Authored by James Bovard via JimBovard.com,

The Biden administration revealed on Tuesday that guys who can’t get laid may be terrorist threats due to “involuntary celibate–violent extremism.” That revelation is part of a new crackdown that identifies legions of potential “domestic terrorists” that the feds can castigate and investigate. But there is no reason to expect Biden administration anti-terrorism and anti-extremism efforts to be less of a farce and menace than similar post-9/11 campaigns.
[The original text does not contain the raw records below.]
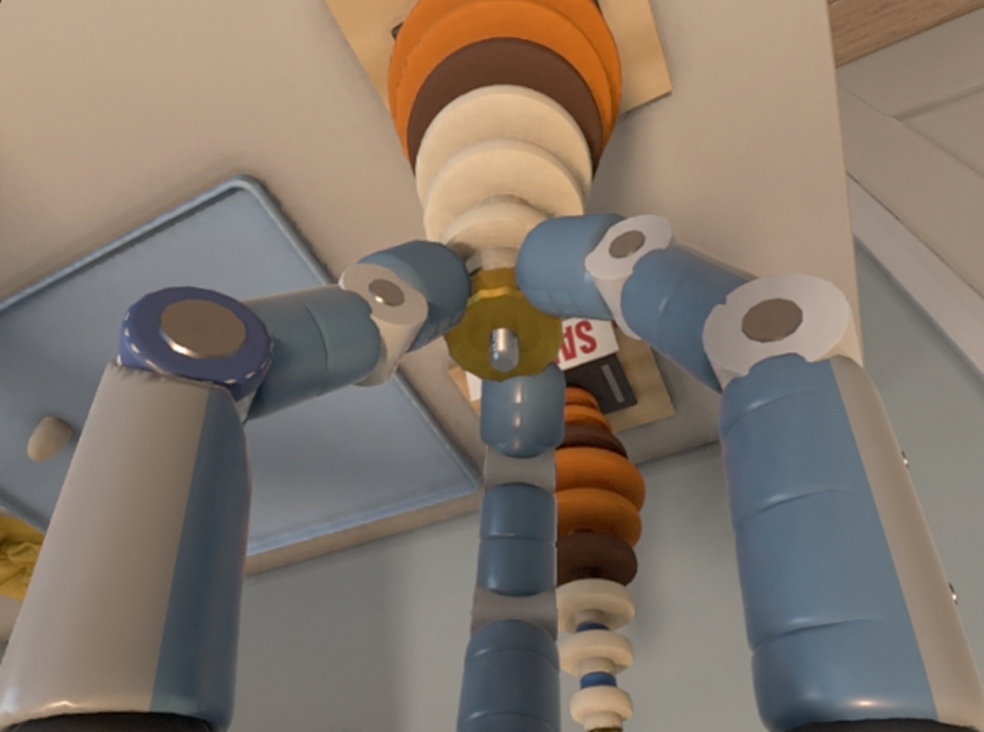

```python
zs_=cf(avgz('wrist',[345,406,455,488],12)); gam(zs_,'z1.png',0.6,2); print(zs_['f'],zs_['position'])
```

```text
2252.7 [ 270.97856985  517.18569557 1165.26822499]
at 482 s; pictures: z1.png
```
Since the French Revolution, politicians have defined terrorism to stigmatize their opponents, a precedent followed by the Biden administration’s National Strategy for Countering Domestic Terrorism. The report labels the January 6 clash at the Capitol as a “domestic terrorism” incident but fails to mention it spurred a mushroom cloud of increasingly far-fetched official accusations. Capitol Police acting Chief Yogananda Pittman told Congress that January 6 was “a terrorist attack by tens of thousands of insurrectionists.” Less than a thousand protestors entered the Capitol that day but apparently any Trump supporter who hustled down the Mall towards the Capitol became the legal equivalent of Osama Bin Laden. Unfortunately, this “seen walking in the same zip code” standard for guilt could be the prototype for Biden era domestic terrorist prosecutions.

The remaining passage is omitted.